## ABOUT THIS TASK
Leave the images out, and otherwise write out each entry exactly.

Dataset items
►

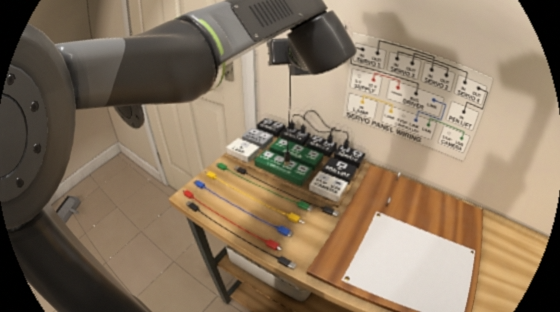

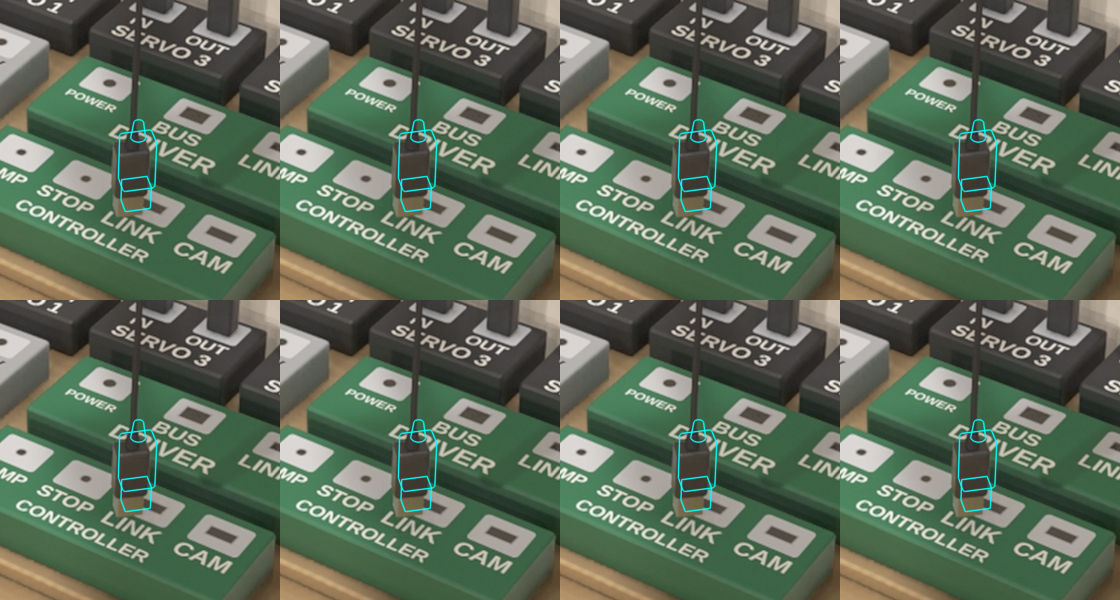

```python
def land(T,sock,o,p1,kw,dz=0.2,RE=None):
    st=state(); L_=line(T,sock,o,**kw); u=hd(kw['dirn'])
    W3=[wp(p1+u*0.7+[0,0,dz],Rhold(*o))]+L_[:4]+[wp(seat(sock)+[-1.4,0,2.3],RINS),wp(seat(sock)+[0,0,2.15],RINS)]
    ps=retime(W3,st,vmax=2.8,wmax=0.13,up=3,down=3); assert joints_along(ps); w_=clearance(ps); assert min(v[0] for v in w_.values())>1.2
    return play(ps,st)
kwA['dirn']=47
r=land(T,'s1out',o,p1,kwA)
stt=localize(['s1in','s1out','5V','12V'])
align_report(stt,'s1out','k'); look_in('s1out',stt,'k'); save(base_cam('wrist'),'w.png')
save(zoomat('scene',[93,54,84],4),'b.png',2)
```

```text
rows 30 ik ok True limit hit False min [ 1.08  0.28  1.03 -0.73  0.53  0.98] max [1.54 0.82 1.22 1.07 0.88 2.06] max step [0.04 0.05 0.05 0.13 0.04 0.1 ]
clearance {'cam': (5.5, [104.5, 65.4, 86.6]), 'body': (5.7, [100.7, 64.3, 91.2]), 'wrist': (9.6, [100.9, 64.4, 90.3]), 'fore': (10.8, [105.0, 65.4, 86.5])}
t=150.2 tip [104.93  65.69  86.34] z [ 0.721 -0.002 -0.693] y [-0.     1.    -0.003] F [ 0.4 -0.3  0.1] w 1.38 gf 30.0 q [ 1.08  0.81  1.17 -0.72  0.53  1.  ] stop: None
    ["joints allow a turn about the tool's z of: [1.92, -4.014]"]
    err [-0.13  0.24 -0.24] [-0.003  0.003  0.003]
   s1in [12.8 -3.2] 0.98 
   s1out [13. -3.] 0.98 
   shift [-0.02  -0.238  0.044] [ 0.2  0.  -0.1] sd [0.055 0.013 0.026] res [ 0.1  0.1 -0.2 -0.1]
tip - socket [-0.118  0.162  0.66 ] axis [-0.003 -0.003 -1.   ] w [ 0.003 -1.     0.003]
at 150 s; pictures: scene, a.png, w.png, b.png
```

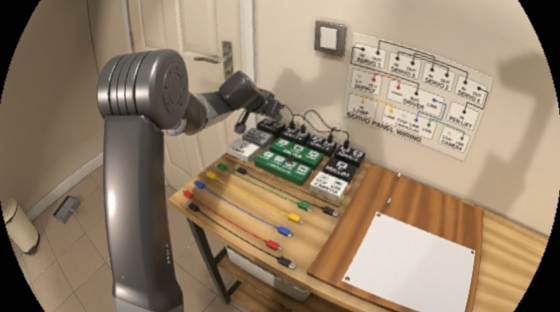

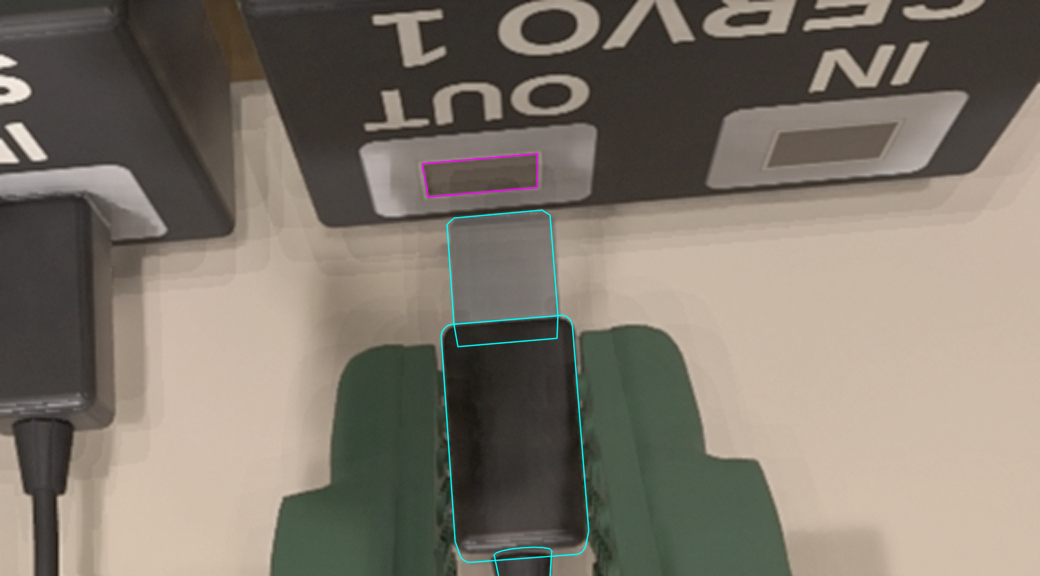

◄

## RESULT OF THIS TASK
```python
def land(T,sock,o,p1,kw,dz=0.2,RE=None):
    st=state(); L_=line(T,sock,o,**kw); u=hd(kw['dirn'])
    W3=[wp(p1+u*0.7+[0,0,dz],Rhold(*o))]+L_[:4]+[wp(seat(sock)+[-1.4,0,2.3],RINS),wp(seat(sock)+[0,0,2.15],RINS)]
    ps=retime(W3,st,vmax=2.8,wmax=0.13,up=3,down=3); assert joints_along(ps); w_=clearance(ps); assert min(v[0] for v in w_.values())>1.2
    return play(ps,st)
kwA['dirn']=47
r=land(T,'s1out',o,p1,kwA)
stt=localize(['s1in','s1out','5V','12V'])
align_report(stt,'s1out','k'); look_in('s1out',stt,'k'); save(base_cam('wrist'),'w.png')
save(zoomat('scene',[93,54,84],4),'b.png',2)
```

```text
rows 30 ik ok True limit hit False min [ 1.08  0.28  1.03 -0.73  0.53  0.98] max [1.54 0.82 1.22 1.07 0.88 2.06] max step [0.04 0.05 0.05 0.13 0.04 0.1 ]
clearance {'cam': (5.5, [104.5, 65.4, 86.6]), 'body': (5.7, [100.7, 64.3, 91.2]), 'wrist': (9.6, [100.9, 64.4, 90.3]), 'fore': (10.8, [105.0, 65.4, 86.5])}
t=150.2 tip [104.93  65.69  86.34] z [ 0.721 -0.002 -0.693] y [-0.     1.    -0.003] F [ 0.4 -0.3  0.1] w 1.38 gf 30.0 q [ 1.08  0.81  1.17 -0.72  0.53  1.  ] stop: None
    ["joints allow a turn about the tool's z of: [1.92, -4.014]"]
    err [-0.13  0.24 -0.24] [-0.003  0.003  0.003]
   s1in [12.8 -3.2] 0.98 
   s1out [13. -3.] 0.98 
   shift [-0.02  -0.238  0.044] [ 0.2  0.  -0.1] sd [0.055 0.013 0.026] res [ 0.1  0.1 -0.2 -0.1]
tip - socket [-0.118  0.162  0.66 ] axis [-0.003 -0.003 -1.   ] w [ 0.003 -1.     0.003]
at 150 s; pictures: scene, a.png, w.png, b.png
```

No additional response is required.